1) "O Emigrants! The tongue I have designed for the mention of Me, defile it not with detraction. If the fire of self overcome you, remember your own faults and not the faults of My creatures, inasmuch as every one of you knoweth his own self better than he knoweth others."
(Baha'u'llah, Persian Hidden Words, No. 66)
2) "Verily I say, the tongue is for mentioning what is good, defile it not with unseemly talk. God hath forgiven what is past. Henceforward everyone should utter that which is meet and seemly, and should refrain from slander, abuse and whatever causeth sadness in men.
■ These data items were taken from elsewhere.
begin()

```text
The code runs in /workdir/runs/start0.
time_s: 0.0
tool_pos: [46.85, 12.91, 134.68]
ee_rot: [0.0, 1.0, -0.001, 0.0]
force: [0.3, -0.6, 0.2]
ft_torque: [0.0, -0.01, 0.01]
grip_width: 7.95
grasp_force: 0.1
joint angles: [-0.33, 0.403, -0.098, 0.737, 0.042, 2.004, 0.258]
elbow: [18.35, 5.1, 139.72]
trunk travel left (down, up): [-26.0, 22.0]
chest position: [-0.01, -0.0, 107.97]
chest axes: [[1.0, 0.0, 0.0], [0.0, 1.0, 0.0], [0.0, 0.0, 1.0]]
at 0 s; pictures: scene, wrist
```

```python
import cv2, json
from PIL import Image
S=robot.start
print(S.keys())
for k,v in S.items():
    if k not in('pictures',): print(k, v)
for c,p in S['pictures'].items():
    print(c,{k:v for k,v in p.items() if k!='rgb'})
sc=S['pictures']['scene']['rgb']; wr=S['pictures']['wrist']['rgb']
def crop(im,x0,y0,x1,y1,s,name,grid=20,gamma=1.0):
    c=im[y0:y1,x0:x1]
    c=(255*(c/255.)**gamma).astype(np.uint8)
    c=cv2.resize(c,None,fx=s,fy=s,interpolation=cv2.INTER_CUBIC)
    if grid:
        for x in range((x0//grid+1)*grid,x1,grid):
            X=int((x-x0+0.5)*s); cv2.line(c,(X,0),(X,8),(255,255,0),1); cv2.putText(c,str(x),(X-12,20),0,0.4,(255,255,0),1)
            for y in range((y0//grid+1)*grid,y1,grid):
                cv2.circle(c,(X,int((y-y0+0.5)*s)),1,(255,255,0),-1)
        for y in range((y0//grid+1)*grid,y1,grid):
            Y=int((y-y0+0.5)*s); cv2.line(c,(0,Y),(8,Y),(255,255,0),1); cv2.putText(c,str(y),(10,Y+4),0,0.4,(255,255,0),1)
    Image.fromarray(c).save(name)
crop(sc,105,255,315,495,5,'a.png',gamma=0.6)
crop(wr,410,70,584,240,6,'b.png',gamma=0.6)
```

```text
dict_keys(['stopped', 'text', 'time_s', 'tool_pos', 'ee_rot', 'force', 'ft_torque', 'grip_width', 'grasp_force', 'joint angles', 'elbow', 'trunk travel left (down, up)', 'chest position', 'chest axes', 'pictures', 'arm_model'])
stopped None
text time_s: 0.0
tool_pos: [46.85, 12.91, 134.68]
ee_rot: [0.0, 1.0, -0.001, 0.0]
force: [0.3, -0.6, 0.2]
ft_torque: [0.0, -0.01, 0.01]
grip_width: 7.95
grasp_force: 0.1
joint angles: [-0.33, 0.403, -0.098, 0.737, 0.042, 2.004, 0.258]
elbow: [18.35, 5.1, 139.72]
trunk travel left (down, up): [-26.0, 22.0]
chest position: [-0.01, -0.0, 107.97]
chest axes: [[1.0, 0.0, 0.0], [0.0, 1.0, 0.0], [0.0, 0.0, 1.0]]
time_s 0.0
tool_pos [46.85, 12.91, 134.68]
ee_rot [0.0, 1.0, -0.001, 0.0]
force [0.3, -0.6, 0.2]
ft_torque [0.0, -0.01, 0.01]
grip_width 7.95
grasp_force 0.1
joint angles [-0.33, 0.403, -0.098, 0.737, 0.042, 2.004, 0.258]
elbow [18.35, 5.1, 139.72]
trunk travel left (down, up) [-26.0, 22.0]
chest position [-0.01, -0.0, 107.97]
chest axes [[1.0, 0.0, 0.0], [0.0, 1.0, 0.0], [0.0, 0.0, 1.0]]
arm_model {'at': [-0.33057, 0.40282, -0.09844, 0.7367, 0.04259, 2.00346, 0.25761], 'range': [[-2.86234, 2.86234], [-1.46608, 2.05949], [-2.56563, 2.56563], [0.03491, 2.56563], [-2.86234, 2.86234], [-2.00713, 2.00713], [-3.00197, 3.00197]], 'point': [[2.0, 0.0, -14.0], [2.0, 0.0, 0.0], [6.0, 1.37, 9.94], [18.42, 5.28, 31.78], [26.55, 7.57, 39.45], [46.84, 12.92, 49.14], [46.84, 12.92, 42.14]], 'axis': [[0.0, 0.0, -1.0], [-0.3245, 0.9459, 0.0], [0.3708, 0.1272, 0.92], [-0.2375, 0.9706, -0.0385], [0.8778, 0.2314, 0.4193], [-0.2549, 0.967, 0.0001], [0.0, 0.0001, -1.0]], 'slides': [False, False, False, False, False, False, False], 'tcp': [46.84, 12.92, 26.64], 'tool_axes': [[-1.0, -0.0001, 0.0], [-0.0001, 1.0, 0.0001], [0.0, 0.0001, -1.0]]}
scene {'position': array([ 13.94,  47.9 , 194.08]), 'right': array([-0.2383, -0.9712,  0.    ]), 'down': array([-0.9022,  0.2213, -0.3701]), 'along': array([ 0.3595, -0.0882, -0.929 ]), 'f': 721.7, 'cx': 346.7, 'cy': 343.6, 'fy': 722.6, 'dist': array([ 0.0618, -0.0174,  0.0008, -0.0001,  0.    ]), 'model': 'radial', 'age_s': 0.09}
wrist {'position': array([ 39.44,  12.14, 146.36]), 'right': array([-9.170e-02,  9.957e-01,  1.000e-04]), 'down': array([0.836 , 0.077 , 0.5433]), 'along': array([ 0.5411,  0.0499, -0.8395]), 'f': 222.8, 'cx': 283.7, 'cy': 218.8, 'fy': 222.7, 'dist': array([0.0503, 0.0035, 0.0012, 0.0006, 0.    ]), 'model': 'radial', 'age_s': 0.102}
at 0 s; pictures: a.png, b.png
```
Lofty is the station of man!"
(Baha'u'llah, Tablets of Baha'u'llah, pp. 219-220)
3) "Glorified art Thou, 0 Lord my God! My tongue, both the tongue of my body and the tongue of my heart, my limbs and members, every pulsating vein within me, every hair of my head, all proclaim that Thou art God, and that there is none other God beside Thee."
(Baha'u'llah, Prayers and Meditations, p. 112)
4) "I beg Thee to forgive me, 0 my Lord, for every mention but the mention of Thee, and for every praise but the praise of thee..."
(The Bab, Baha'i Prayers, Wilmette, 2002, p. 80)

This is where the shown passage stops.